Speakers at the Open Session of the 26th General Conference on Weights and Measures (CGPM) described the revision of the International System of Units (SI) as “the greatest revolution in metrology since the French Revolution.”[1] We usually think of science as intrinsically forward looking. Yet, the Nobel laureate Bill Phillips concluded his presentation on the revision by congratulating his colleagues on fulfilling a dream dating from the eighteenth century. At the CGPM, held in Versailles on 16th November 2018, delegates from the fifty-nine Member States to the Metre Convention approved unanimously to redefine four of the seven base units of the SI according to physical constants. The star of the reform was the kilogram. Since 20th May 2019, when the revision became effective, the definition of the kilogram is based on the value of the Planck Constant from quantum mechanics. Previously, the unit was defined as the mass of the Grand K, a platinum cylinder manufactured in 1889. While this definition was easier to grasp for the general public, its instability was becoming problematic: the Grand K was progressively losing matter. As a consequence, everything else on the planet was slowly gaining weight.
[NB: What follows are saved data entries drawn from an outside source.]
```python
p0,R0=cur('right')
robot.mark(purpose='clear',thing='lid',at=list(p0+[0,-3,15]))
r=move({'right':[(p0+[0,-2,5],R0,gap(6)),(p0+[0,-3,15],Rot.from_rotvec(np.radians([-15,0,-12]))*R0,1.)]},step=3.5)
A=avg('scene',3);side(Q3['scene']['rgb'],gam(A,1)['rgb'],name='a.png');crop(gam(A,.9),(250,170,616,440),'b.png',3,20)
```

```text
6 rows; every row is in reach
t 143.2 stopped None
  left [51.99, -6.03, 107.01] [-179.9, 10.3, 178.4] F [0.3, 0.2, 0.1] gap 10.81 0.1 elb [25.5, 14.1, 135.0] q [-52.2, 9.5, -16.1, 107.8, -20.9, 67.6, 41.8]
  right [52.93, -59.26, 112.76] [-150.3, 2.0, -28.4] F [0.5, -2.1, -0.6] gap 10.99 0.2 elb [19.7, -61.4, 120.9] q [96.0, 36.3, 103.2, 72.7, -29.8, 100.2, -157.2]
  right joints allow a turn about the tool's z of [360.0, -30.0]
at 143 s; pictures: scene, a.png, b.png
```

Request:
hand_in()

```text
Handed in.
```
Bill Phillips’ lecture at the 26th CGPM (November 16, 2018). Screenshot from 2h6’10”. Accessed May 16, 2018.

In the 1790s, the French government and state scientific academy created the first version of the metric system, in an unprecedented effort at standardizing weights and measures. Early modern European marketplaces were a jungle of units: different products (for example wine and milk) were measured with different units; the same material was measured with different units at extraction, wholesale, and retail; units varied at local level and, often, within parish. To make things more complicated, each of these units was defined as the length of a specific rod or as the capacity of a certain container. These precious objects often got altered or lost. Absurd from a present-day perspective, the system reflected a different culture of measuring. Early modern units expressed more than quantity: they reflected the quality of the product, its process of production, and the power relations of the feudal and corporative system. [2]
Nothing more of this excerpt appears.